Fernando Santos, sélectionneur et storyteller
« Si le Portugal ne se qualifie pas pour la Coupe du monde 2022, je quitterai la sélection » affirmait le sélectionneur au lendemain de la gueule de bois serbe. La tête sur le billard, Fernando Santos n’a pas hésité à faire « all-in » avec un 7 et un 2 dans la main. Malgré ça, on lui accorde encore le bénéfice du doute. Probablement grâce à l’Euro 2016 : « J’ai déjà prévenu ma famille, je rentrerais au Portugal le 11 juillet et je serais reçu en héros. » Aux balbutiements de ce championnat d’Europe, « l’ingénieur » est passé pour un fou. Un mois plus tard, les Portugais le glorifiaient tel un prophète.
C’est là toute la complexité du personnage de Fernando Santos. Sur les terres d’Amália Rodrigues, rares sont les sélectionneurs qui peuvent se targuer d’avoir eu autant de crédit que lui si ce n’est, peut-être, Luiz Felipe Scolari. Et encore, l’un est reparti avec la Coupe d’Europe (plus une Ligue des Nations en 2019)… Pas l’autre.

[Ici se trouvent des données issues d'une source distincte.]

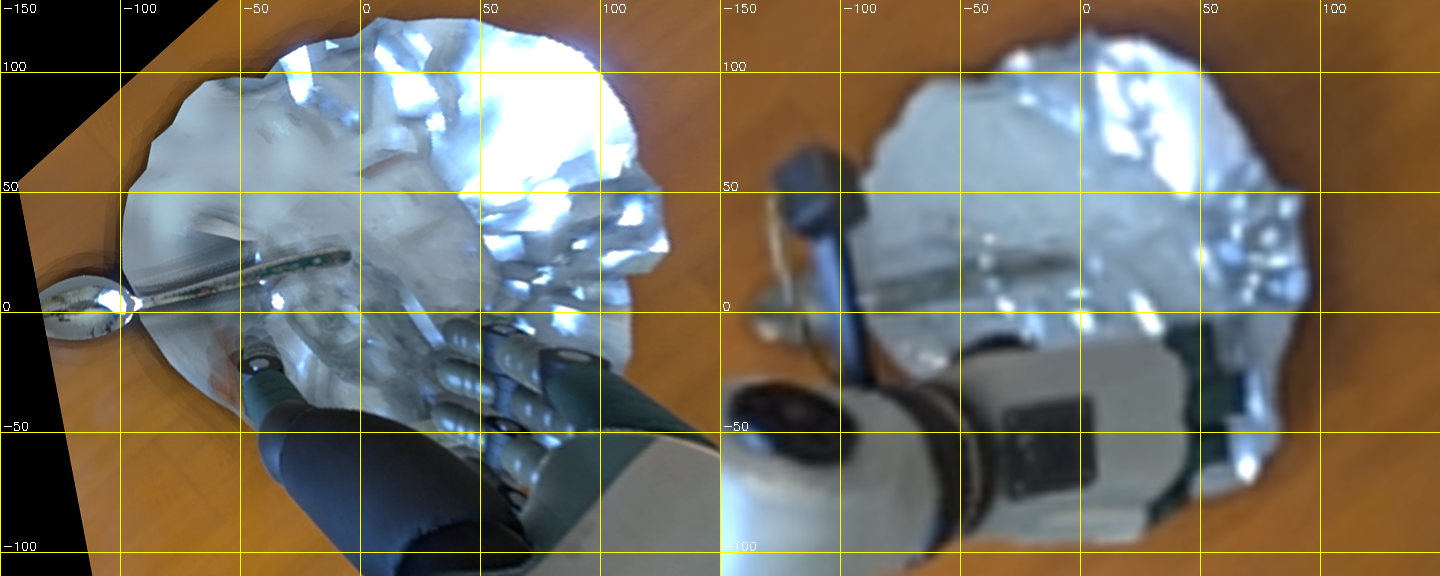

Après huit longues années passées sur le banc de la sélection portugaise, Santos a démontré qu’il pouvait rassembler l’opinion public autour de l’équipe nationale. Sauf que parfois, ça lui a joué de vilains tours : « J’ai pris une valise pour un mois. Et des cigarettes aussi. » À l’occasion de l’Euro 2020, les tactiques occultes du fumeur de 67 ans ont échoué. La Belgique et une frappe limpide de Thorgan Hazard, ont renvoyé les Portugais au bercail dès les huitièmes. Alors, quand il balance avec détermination : « le Portugal ira au Qatar » prenez-le avec des pincettes, même si c’est le maître du storytelling qui vous le dit.
Le changement c’était avant
Il faut aussi l’admettre, Fernando Santos est loin d’être un charlatan. Depuis son arrivée sur le banc lusitanien, c’est la première fois que le spectre des barrages plane au-dessus du Portugal. Avant lui, la Seleção était le pilier de bar des play-offs. Coupe du Monde 2010, Euro 2012, Coupe du Monde 2014… Systématiquement, la sélection portugaise flirtait malgré elle avec le danger. Mais les réussites sportives ne sont pas une assurance tous risques et, de toute façon, le vrai problème du Portugal est ailleurs.
« Comment une équipe avec autant de talents peut-elle produire si peu de jeu ? » lançait un journaliste portugais à Santos après la confrontation retour face à la Serbie. Pour le coup, le grand manitou n’a trouvé aucune parade à la question. En même temps, avec Cristiano Ronaldo, Bernardo Silva, João Cancelo, Bruno Fernandes, Renato Sanches, Rúben Dias à sa disposition… Difficile d’expliquer comment le Portugal peut rendre des copies aussi insipides ou même pourquoi cette équipe en est arrivée à jouer les barrages.
Quelque part, est-ce vraiment si surprenant lorsque l’on regarde attentivement le CV de Fernando Santos ? Habitué des victoires à la Pyrrhus avec la Grèce, à son arrivée en 2014 « l’ingénieur » ne disposait pas d’autant de qualités dans son effectif. L’objectif premier de Fernando Santos était de stabiliser une équipe en fin de cycle et friable lors des grands rendez-vous internationaux. Un objectif plus qu’atteint en 2016… Mais qui ne tient plus debout aujourd’hui.
Désormais, le Portugal est à un nouveau point de rupture. Pepe est proche d’être étudié dans les livres d’histoires, au même titre que José Fonte, João Moutinho ou encore Rui Patricio… Cristiano Ronaldo aussi, que les gens le veuillent ou non, est plus proche de la fin que du début de sa carrière. Alors, il serait peut-être temps de prendre exemple et de passer le flambeau Fernando. La boucle semble se boucler.